La presenza di tracheostomia, di cannula tra­cheale e la concomitanza di eventuali trattamenti radianti o chemioterapici complicano la gestione di questi pazienti.

 

 

VALUTAZIONE

 

La valutazione del paziente disfagico è complessa e prevede comunque (e nell'ordine) i seguenti passaggi:

  • la storia del disturbo e dei correlati;
  • una sommaria e sintomatica (auto‑)valutazione (tab. 4);
  • l'esame obiettivo (riportiamo con la tabella 5 il percorso per i clienti post‑
    chirurgici);
  • la videofluoroscopia‑videofluorografia, che rappresenta l'indispensabile e non eliminabi­le gold standard diagnostico, l'unico che con­senta una puntuale, diretta, documentata e ripetibile valutazione della brevissima (meno di un secondo) e complessa fase faringea. La videofluoroscopia‑grafia è effettuabile in ogni età (dalla nascita alla vecchiaia) anche senza la collaborazione del cliente. Di norma viene effettuata in proiezione laterale ma anche la proiezione frontale è utile per valu­tare le simmetrie di funzione e soprattutto le funzioni di lato. Particolarmente dimostrati­ve e affidabili sono le evidenziazioni di aspi­razione tracheobronchiali (di cui sono valuta­bili il tipo e anche la percentuale di aspirato). Può venire eseguita senza mezzo di contra­sto, valutando la deglutizione della saliva, o con mezzo di contrasto liquido, semiliquido, semisolido (budini), solido (biscotti);
  • la fibroscopia endoscopica transnasale, che consente: a) una buona visione dei ristagni (valleculae, seni piriformi, vestibolo larin­geo); b) la possibilità di elicitare, toccando con la punta dell'endoscopio, alcune trigger zone ‑ faringee e soprattutto laririgee ‑, il ri­flesso della deglutizione.

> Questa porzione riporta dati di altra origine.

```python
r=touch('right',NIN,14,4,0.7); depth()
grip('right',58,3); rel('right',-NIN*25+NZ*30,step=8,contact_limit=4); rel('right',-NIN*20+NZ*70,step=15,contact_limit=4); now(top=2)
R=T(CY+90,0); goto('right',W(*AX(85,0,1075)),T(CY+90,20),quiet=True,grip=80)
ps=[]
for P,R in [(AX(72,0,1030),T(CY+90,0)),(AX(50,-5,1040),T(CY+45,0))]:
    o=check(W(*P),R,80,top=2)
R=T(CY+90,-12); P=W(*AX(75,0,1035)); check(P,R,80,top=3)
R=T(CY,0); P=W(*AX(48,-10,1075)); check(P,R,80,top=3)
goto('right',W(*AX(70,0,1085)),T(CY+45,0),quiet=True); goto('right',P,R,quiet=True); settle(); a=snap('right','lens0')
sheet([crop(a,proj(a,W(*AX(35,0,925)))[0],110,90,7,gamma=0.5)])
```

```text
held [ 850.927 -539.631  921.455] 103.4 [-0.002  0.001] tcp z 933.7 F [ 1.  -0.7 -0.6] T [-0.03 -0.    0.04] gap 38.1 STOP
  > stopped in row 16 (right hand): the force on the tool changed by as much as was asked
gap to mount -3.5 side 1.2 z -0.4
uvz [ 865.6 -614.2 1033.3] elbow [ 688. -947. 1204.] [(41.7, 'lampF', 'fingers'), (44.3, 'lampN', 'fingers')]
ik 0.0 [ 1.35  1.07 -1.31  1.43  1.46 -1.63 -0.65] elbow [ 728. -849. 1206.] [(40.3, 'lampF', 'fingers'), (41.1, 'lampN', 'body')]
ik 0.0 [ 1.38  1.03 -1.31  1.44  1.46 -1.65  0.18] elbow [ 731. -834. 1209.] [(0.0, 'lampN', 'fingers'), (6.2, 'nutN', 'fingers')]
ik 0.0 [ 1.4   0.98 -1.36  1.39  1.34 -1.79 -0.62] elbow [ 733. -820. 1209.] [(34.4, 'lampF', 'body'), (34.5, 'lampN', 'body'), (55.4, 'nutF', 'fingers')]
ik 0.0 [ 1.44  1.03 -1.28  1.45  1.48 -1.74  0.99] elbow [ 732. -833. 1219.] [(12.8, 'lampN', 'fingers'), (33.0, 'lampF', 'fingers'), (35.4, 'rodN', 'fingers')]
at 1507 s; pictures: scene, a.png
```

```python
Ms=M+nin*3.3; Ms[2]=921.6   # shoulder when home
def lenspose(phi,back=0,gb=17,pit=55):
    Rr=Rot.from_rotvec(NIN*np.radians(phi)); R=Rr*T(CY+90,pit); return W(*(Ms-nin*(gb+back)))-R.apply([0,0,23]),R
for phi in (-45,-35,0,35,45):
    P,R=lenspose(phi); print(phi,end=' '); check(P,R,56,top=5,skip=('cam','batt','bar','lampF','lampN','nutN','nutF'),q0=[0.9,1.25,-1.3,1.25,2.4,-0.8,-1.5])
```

A queste procedure possono aggiungersi anche:

  • la valutazione dell'occlusione dentaria (e correlati);
  • la valutazione della prestazionalità generale (ob­bligatoria nei soggetti oligofrenici, ma anche nei post‑comatosi, nei fortemente debilitati ecc.);
  • la valutazione della buccalità, dell'evoluzione. delle abitudini alimentari;
  • l'ecografia linguale (soprattutto‑per la valuta­zione della motilità delle parti interne e profonde della lingua);
  • la manometria esofagea, specie per le discine­sie esofagee e per le alterazioni della contratti­lità degli sfinteri UES e LES;
  • l'esofagogastroscopia, specie nelle alterazioni organiche esofagee (flogosi, cicatrici, neofor­mazioni, ulcere ecc.);
  • la pH‑metria ed eventualmente la bilemetria, specie nelle sindromi da o con reflusso.

 

 

RIMEDIAZIONE

 

La rimediazione può essere:

‑ farmacologica;

‑ chirurgica;

‑ educativa (igienica), riabilitativa.

Ci occuperemo solo dell'ultima.

 

 

NORME IGIENICHE

 

Le norme igieniche sono molto diverse, a secon­da delle situazioni e dell'età. Di massima, in età evolutiva viene data molta importanza alla scelta dei cibi, cercando di non evitare, con mecca­nismi di iperprotezione, i "cibi difficili" (es., du­ri, con parti da selezionare intrabuccalmente: ci­liegie con nocciolo, chicchi d'uva, carne con ten­dini o parti fibrose o ossee). Sovente la scelta dei cibi viene fatta di concerto con i nutrizionisti (anche in rapporto a "cibi artificiali": acqua ge­lificata, addensanti, coloranti, aggiuntori di gu­sto, a consistenze o somministrabilità particola­ri). La tabella 6 riporta alcuni comportamenti fa­cilitanti.

 

 

TECNICHE RIABILITATIVE

 

Le tecniche riabilitative sono molto numerose: ci limiteremo a riportare (fig. 1) un elenco di tecni­che. È da sottolinearsi che il trattamento educati­vo e riabilitativo è di esclusiva competenza logo­pedica: sarà il logopedista che, oltre alla gestione in prima persona dei casi, provvederà a dare indi­cazioni, consigli ad altre persone e in particolare al personale infermieristico, ai parenti e ad altri care givers.

 

 

 

 

(Dall’introduzione di:

Schindlerr O, Ruoppolo G., Schindler A. Deglutologia. 2001, Torino, Ed. Omega).

 

 

 

 

 

 

 

 

 

 

 

 

 

 

 

 

 

 

 

 

 

 

 

 

 

 

 

 

 

 

 

 

 

 

 

 

 

 

 

 

 

Tabella 1

Le più significative cause di disfagia

Iatrogene

Effetti collaterali di terapie farmacologiche (chemioterapia, neurolettici, etc.)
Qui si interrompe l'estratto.